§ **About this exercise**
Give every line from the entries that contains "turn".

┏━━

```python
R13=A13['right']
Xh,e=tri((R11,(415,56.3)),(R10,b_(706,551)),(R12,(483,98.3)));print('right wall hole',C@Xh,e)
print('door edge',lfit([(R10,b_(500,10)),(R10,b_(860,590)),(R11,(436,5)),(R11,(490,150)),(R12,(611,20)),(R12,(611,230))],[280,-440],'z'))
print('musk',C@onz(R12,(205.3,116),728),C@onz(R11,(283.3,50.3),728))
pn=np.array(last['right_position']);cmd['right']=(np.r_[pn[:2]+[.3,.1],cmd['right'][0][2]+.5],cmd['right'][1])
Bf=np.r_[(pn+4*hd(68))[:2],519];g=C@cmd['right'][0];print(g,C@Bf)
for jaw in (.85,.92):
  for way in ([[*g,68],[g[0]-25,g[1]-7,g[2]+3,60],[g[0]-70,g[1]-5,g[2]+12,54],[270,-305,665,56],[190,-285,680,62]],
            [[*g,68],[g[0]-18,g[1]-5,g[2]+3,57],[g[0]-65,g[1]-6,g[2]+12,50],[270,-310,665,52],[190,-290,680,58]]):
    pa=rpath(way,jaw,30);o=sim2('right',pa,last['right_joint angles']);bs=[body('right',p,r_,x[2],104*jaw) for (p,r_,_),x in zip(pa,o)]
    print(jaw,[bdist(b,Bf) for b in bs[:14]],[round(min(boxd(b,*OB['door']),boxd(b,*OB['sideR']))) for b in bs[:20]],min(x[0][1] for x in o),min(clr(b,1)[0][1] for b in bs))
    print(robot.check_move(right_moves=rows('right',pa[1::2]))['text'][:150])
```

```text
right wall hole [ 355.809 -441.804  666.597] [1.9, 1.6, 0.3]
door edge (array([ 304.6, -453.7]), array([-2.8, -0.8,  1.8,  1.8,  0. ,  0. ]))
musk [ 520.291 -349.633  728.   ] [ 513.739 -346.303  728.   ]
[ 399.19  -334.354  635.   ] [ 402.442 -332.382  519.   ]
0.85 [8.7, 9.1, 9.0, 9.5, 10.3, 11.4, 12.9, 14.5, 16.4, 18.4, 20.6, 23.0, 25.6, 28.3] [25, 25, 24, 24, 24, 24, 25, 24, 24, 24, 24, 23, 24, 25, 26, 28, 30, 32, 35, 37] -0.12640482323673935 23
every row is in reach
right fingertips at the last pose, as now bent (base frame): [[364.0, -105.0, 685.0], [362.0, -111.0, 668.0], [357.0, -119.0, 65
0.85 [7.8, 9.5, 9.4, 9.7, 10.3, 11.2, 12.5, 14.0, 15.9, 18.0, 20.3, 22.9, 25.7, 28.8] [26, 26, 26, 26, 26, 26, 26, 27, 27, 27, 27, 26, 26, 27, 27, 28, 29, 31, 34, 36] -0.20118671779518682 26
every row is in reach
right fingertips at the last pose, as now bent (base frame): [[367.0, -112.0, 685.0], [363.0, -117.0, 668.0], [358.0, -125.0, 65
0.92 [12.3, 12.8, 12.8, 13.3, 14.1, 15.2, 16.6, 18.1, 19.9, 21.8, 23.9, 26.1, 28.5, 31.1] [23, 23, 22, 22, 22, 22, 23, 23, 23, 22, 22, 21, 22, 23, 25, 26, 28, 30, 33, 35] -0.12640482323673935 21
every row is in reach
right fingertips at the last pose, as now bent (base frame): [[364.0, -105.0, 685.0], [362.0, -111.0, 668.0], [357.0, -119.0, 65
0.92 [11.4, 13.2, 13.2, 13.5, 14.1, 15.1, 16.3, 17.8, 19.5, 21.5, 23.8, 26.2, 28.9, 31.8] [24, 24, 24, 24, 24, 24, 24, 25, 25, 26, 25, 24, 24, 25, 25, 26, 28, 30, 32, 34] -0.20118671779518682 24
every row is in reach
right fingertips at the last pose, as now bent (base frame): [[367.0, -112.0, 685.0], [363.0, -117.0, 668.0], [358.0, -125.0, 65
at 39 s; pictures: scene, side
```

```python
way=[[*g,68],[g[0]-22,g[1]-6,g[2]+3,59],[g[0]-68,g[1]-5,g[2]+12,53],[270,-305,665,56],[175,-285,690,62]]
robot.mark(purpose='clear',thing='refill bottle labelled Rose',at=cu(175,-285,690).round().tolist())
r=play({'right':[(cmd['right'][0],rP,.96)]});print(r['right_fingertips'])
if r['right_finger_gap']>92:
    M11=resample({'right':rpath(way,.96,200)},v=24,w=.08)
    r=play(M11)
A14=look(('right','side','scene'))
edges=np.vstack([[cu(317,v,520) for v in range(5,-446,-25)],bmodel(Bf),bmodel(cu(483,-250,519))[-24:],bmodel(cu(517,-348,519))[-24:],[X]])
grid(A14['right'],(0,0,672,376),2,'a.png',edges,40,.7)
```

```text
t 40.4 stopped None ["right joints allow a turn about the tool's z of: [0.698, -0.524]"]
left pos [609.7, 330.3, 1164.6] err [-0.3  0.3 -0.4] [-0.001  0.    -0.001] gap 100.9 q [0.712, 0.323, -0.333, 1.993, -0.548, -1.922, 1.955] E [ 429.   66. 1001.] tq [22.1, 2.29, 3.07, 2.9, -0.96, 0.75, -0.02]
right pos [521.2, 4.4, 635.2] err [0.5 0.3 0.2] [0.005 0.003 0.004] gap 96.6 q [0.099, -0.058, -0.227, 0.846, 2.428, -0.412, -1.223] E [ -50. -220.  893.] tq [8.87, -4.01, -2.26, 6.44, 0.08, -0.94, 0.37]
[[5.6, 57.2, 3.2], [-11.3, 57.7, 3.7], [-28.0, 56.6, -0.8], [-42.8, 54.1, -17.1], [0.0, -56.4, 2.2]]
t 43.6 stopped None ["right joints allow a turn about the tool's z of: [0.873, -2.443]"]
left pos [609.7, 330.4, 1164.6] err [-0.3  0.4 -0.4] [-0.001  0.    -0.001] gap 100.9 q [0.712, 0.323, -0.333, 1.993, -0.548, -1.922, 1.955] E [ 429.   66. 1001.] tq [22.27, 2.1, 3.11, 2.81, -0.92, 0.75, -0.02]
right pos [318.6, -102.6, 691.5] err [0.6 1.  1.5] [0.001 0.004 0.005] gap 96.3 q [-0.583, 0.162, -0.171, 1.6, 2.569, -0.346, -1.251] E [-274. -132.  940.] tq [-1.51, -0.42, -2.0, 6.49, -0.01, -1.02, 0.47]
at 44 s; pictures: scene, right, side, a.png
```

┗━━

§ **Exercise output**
t 40.4 stopped None ["right joints allow a turn about the tool's z of: [0.698, -0.524]"]
t 43.6 stopped None ["right joints allow a turn about the tool's z of: [0.873, -2.443]"]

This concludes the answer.